Cheryl slipped her hand into Mihalik's. "Are you afraid?" she whispered. "Not at all," said Mihalik. He laughed in the face of death.
"If this doesn't work," said Dr. Marquand respectfully, "it will char you into a little pile of black powder. You're a very brave man."
Mihalik laughed again. "We'll try anything, sir," he said. "We're from the future."
"Yes, I keep forgetting. Okay, hold still. I'm all ready here. Before you go, however, there's something I want to ask you. Do you know which of all the different versions of today will be the real one? The one everyone will remember?"
Mihalik shook his head. Cheryl had no answer, either.
"Another thing," asked Marquand. "Why do sweets play such an important part in your lives? Is there some situation in the future that makes candy more valuable than it is today?"
Mihalik looked at Cheryl. "Dr. Marquand," he said, "we can't answer that, either. All we know is that over the years the manufacturers have become immensely powerful. It began during the Second World War, I think. We don't know how or why, but something started civilization on the road to what, in 1996, amounts to a virtual sucrocracy. It is a mystery that baffles our historians."
"Thank you," said Marquand. "I will watch the trend carefully. Knowing about it will guarantee me security in my old age. Now hold very still--"
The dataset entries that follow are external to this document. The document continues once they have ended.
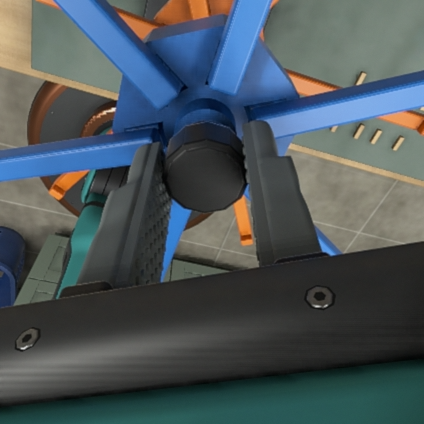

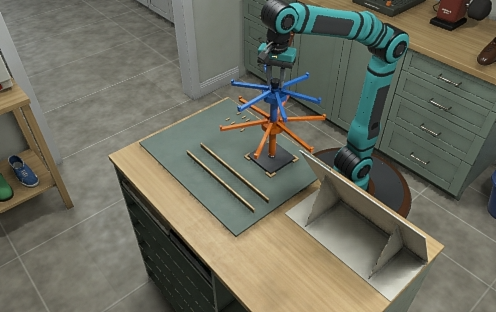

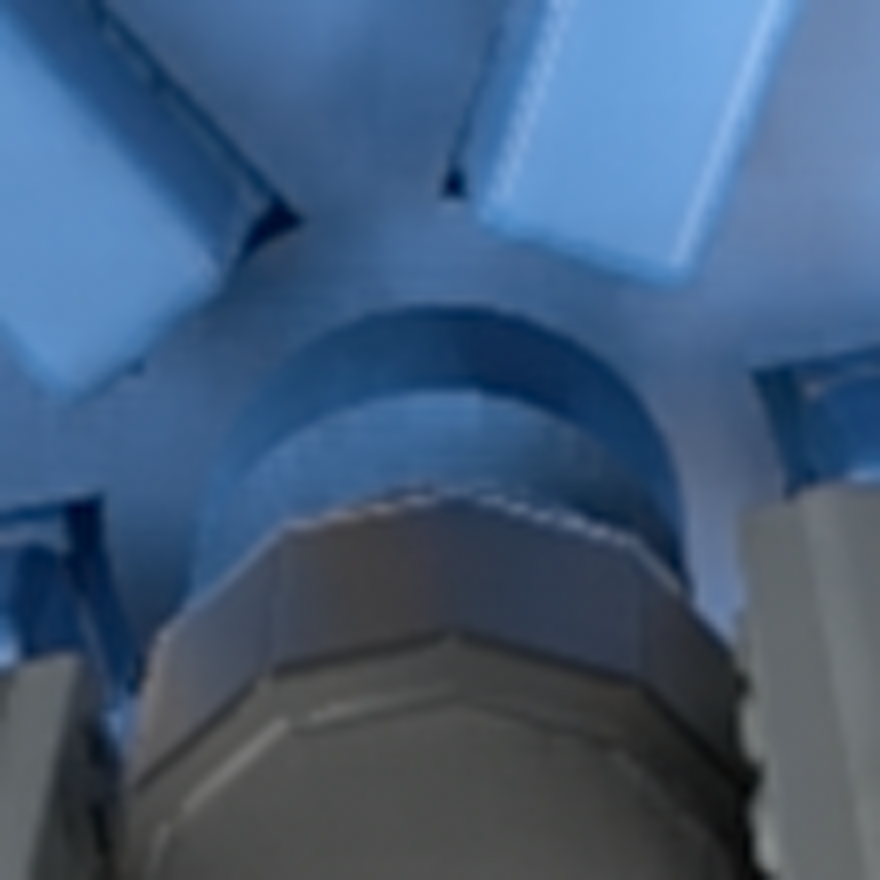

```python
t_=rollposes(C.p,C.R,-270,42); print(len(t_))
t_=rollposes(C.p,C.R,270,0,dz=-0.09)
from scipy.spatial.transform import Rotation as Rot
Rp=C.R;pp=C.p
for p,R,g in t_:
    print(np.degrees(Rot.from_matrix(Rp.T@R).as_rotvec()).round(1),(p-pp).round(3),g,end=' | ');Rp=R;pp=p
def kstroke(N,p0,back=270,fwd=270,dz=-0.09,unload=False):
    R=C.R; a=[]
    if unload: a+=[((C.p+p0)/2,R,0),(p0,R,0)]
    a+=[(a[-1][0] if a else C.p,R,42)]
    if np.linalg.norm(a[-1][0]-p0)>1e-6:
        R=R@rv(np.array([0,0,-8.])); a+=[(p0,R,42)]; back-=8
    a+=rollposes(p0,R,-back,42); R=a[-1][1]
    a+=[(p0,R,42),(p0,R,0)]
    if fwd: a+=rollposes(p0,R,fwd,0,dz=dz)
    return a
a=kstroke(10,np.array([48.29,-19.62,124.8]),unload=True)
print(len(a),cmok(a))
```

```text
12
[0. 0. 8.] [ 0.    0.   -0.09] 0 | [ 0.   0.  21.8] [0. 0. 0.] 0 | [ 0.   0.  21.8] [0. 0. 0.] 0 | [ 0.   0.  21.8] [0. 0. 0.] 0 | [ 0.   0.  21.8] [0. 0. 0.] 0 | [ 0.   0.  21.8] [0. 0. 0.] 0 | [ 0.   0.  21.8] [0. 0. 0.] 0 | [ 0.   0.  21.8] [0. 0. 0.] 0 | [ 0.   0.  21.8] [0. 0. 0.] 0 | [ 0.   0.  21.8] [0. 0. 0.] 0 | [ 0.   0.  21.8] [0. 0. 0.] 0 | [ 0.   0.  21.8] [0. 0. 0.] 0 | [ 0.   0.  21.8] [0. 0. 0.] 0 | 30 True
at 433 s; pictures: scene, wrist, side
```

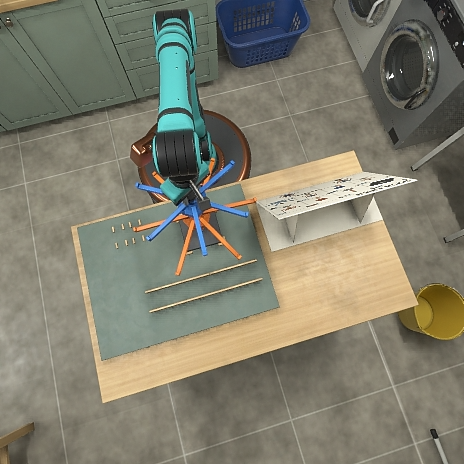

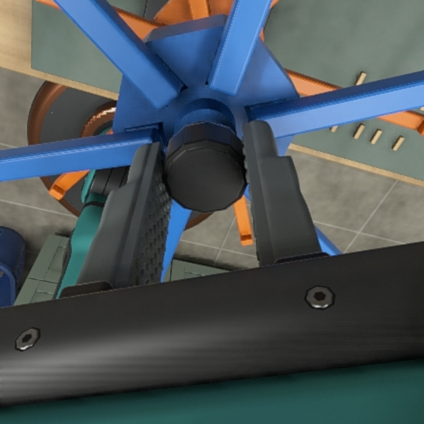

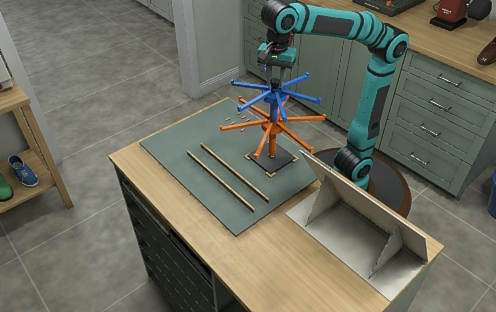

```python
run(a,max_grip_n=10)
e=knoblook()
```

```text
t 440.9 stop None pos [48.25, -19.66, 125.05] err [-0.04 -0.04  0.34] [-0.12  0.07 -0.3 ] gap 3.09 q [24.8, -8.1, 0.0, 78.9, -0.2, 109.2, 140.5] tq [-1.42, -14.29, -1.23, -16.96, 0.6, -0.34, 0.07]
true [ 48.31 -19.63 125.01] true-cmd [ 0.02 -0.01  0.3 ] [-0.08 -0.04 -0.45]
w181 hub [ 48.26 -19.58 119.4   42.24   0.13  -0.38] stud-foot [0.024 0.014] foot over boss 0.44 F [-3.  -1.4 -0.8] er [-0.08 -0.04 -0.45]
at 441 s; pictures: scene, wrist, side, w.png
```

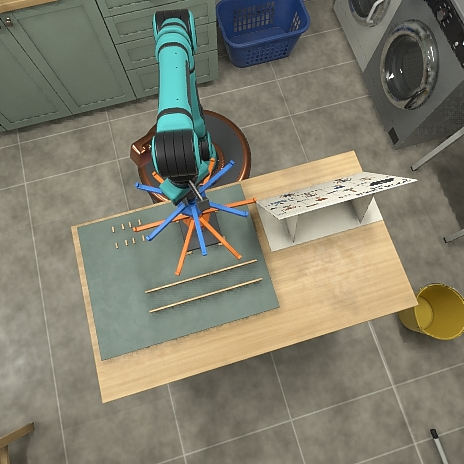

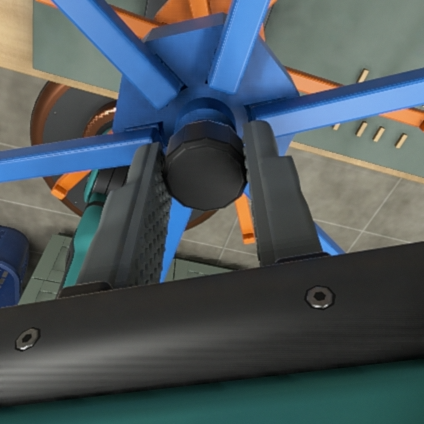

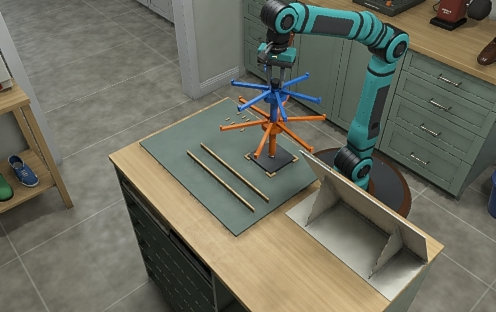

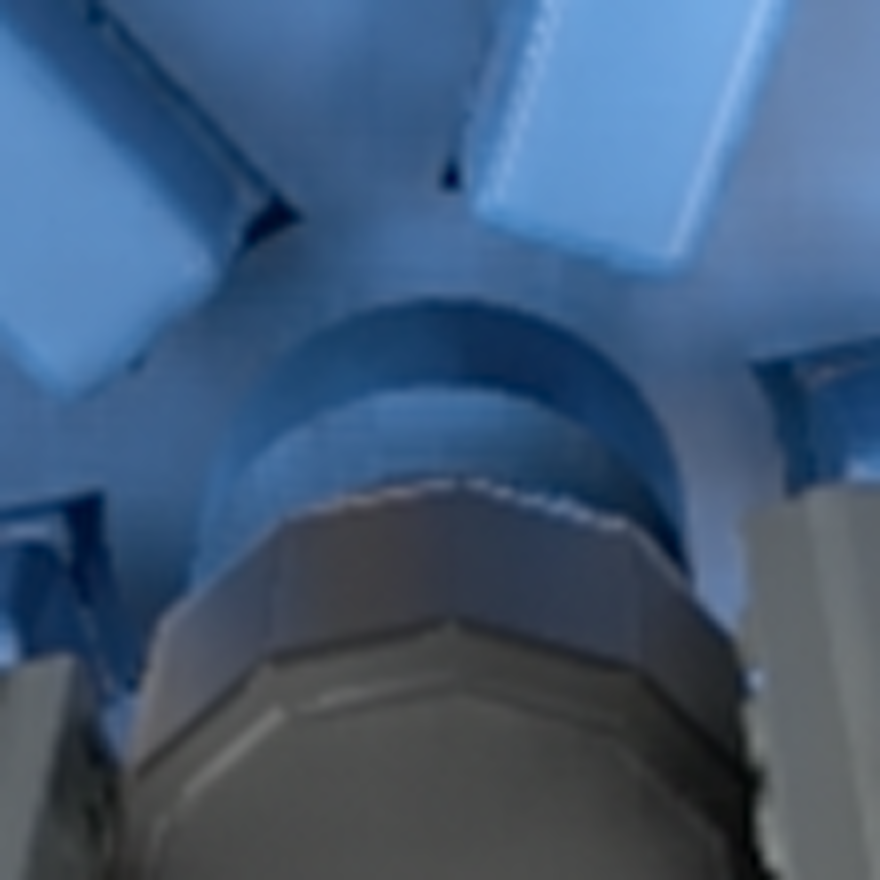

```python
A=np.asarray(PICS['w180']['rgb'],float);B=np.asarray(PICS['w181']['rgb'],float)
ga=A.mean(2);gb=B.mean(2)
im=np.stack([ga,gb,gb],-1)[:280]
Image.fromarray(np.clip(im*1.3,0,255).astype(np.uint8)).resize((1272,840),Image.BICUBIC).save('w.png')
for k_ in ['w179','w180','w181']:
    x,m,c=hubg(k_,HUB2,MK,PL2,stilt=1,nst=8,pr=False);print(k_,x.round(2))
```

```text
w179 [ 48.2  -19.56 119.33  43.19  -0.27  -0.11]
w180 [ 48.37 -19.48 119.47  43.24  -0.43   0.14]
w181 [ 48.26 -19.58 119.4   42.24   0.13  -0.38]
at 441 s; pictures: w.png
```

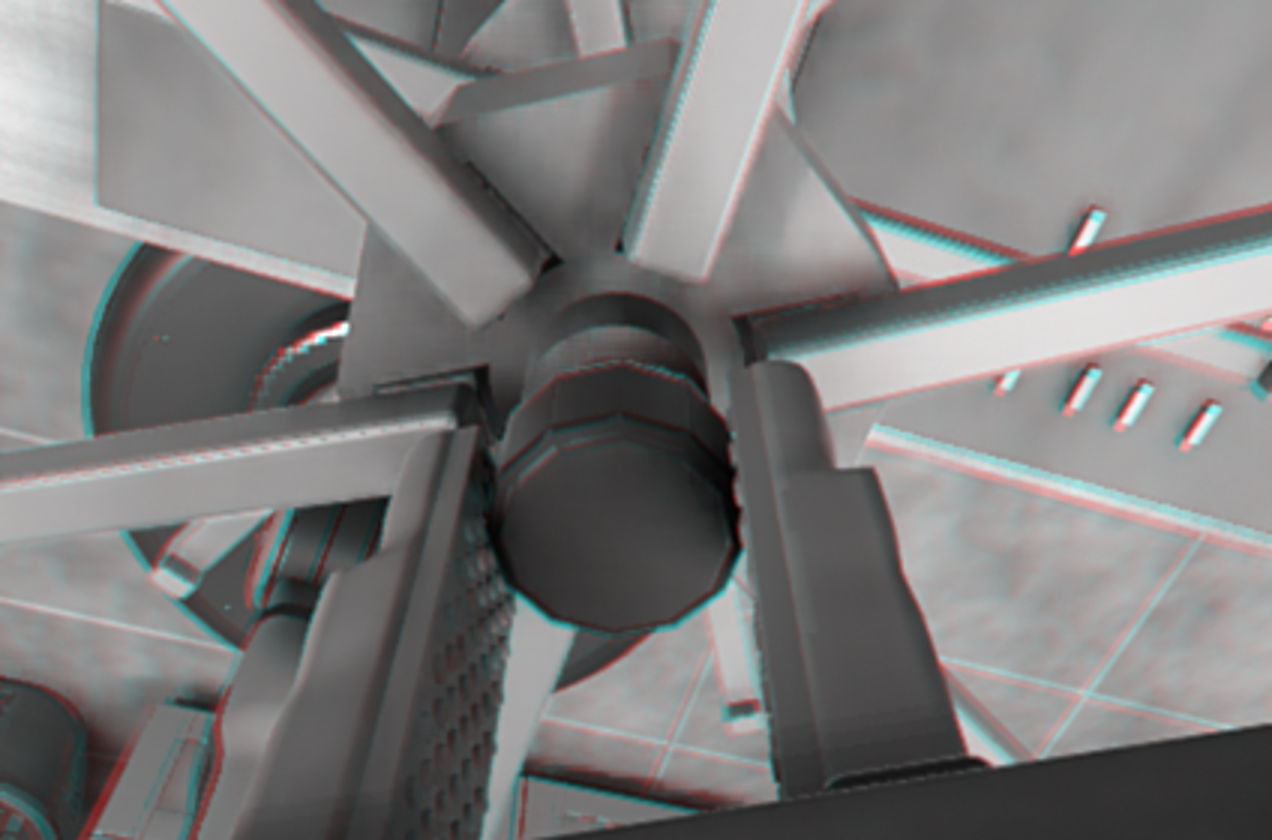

The technology of the past exploded upon Mihalik and Cheryl; ten million volts of blazing lightning smote them, but all they experienced was a flicker of amber light....
With an echo of thunder in their ears, they fell to the floor. Both were dazed and groggy. They opened their eyes. They were no longer in the General Electric Building. They were now in a small room that appeared to be someone's office. There was a desk and a filing cabinet, a telephone, a typewriter on a small stand, and a framed picture of the Man from Mars -- the chairman of the candy company who had become boss of the world years ago. "We're back," whispered Mihalik. "Such a miracle as this is evidence of the secret hand of Providence governing the world, that the eye of an infinite power searches into the remotest corner of s.p.a.ce and time, and sends help to the miserable whenever it pleases."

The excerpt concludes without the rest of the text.